Posted by RosieJoseph in My home, Reflections, Simple things, The adventures of living life in the French countryside, The continuing adventure, The seasons

≈ 1 Comment

Tags

being grateful, believe, Blessings, Change, Contentment, Dogs, French sunsets, Inspiration, keeping busy, LIfe, life shows the way, making change, moving forward, new decor, Reflections, Simple things, Small things, Sunrises, sunsets, The seasons, Welsh Terriers, Welshies

I have written many times about winter in rural France. I have said how people dread it, how it can be very grey (although that is one of my favourite colours!), and how work can be scarce to the point of non existence; add that to what can be one of the most expensive times of the year with fuel to find, and it can be hard.

A new year – a time of reflection

So this year we are approaching winter with a different approach, in fact this year we are approaching a lot of things differently, but more of that to come over the year!

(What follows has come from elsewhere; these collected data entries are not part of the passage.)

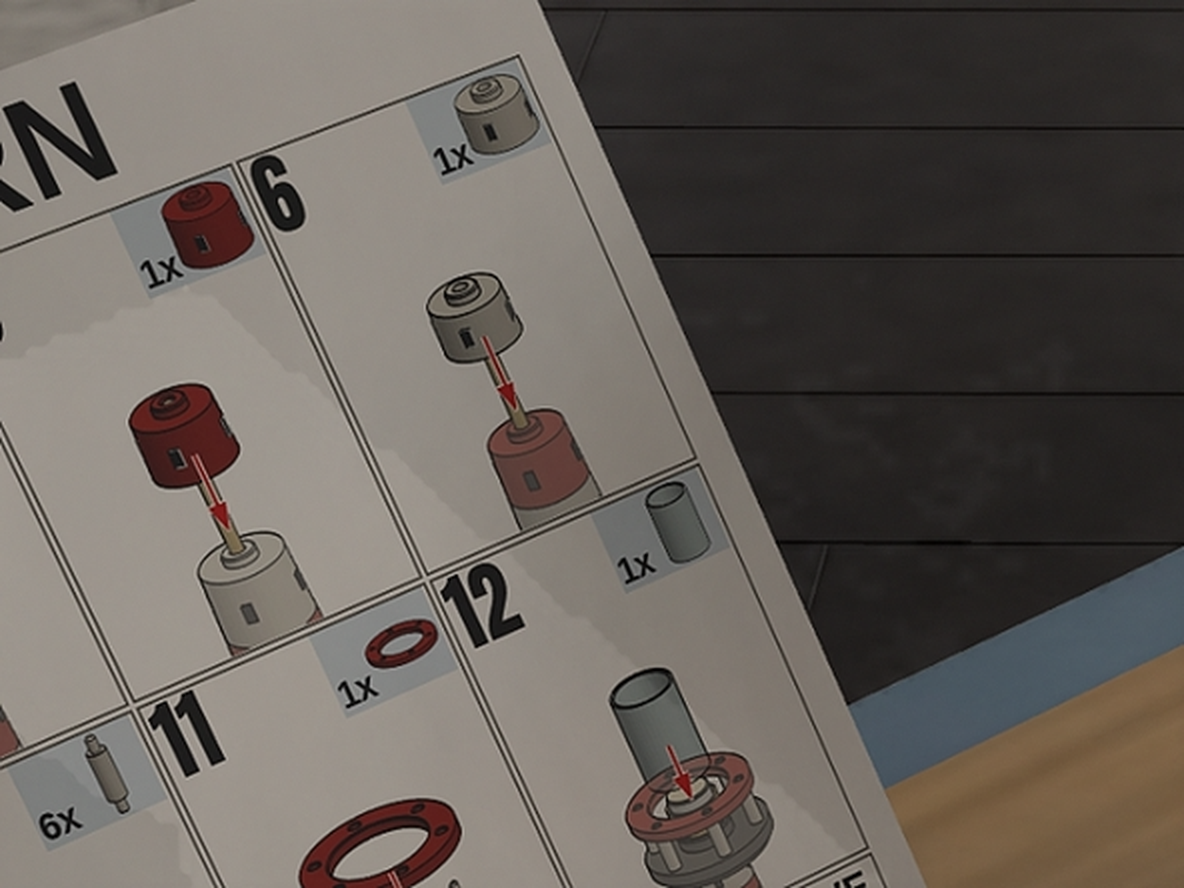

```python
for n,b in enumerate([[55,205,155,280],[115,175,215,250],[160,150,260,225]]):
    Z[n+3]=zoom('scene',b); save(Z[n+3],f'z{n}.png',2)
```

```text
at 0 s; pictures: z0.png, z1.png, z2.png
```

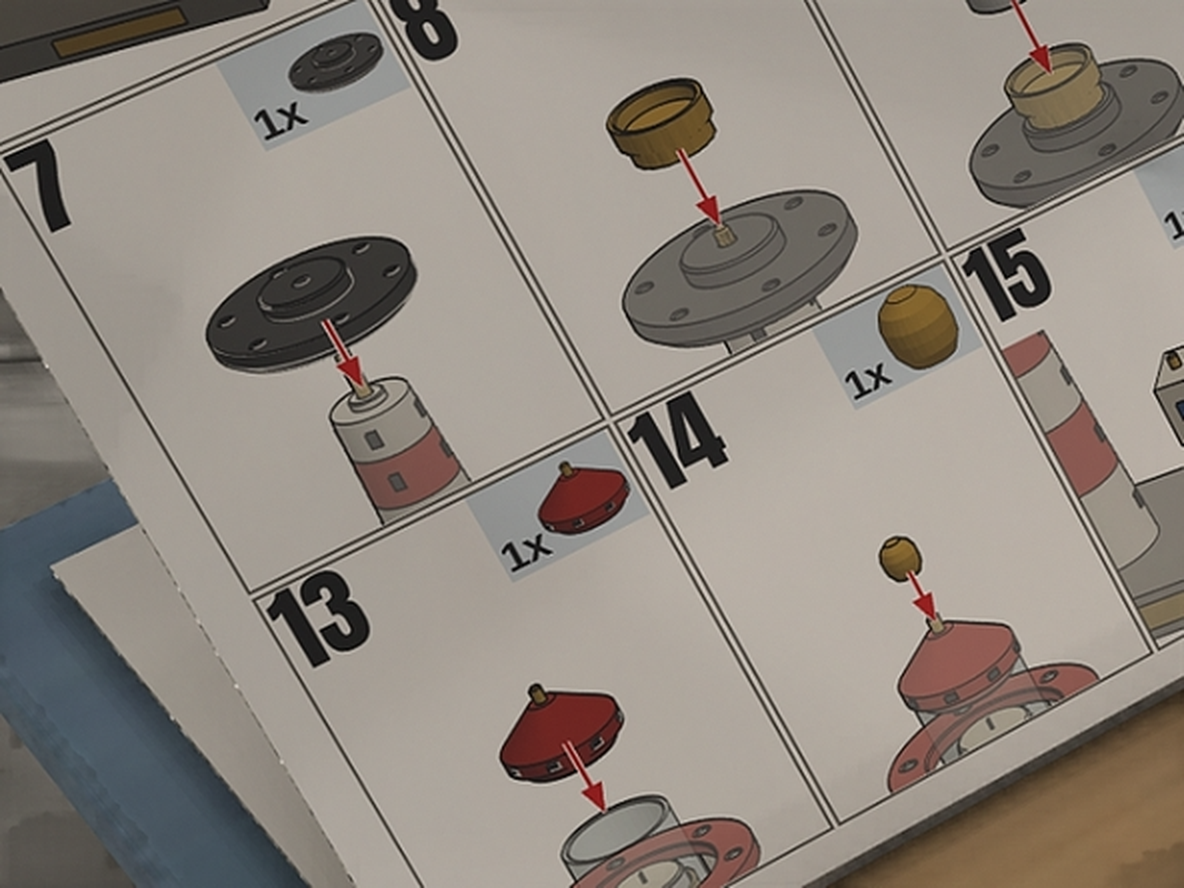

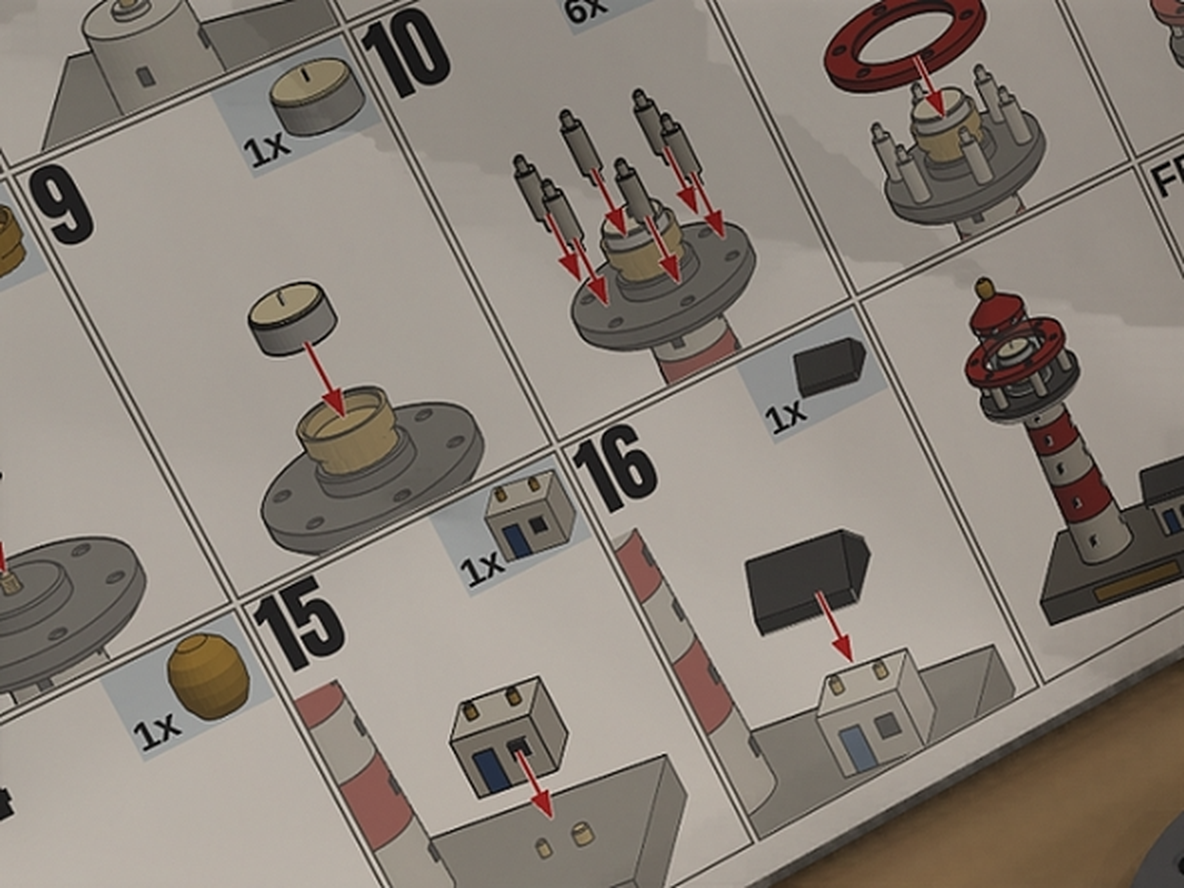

Firstly we have wood, in our garden, our own wood. So we spend at least one afternoon a week chopping the wood (don’t get me started on the log splitter!). I enjoy it, I enjoy working with my husband, with the puppies running around us, and I find it rewarding.

Secondly we have decided to focus on what we can do, instead of what we can’t do. I believe if you keep going what you need will come, so since the new year we have done the following:

We went for our New Year day walk around the medieval city of forgeres

I said we are going to enjoy the winter in my previous posts, and I hope by doing this I will inspire others to just embrace each and every day.

Rich has decided to use his time, and has painted our toilet, and hung the radiator on the wall. We have decided that this is the year that we will take control and this is one way to do it. To decorate the house, with the paint we already have, and to do it well and how we want it. This house will be unrecognisable.

He has also re-arranged our living room, so that we take more advantage of the log burner with a ‘snug area by the tv and fire. I love it, it has gone from this……

To this..(dog leg not included!)

He has opened up the seating area at the other side of the room, and we have decided not to have a table. We never use it! So it’s going up for sale and we now have a huge amount of space. From this….

To this

We have a long list of jobs that we want to achieve this winter, pulling all the logs from the overgrown dead grass around them, decorate the hall, paint our living room and kitchen ceiling white (the leaking roof has been fixed, properly this time without any odious little people in sight!) and decorate both rooms. I am sure in-between all this work will come Rich’s way.

And last, but never least I will continue to cherish the scenes around me, because they keep me here. So here are some winter sunrises and sunsets from 2019.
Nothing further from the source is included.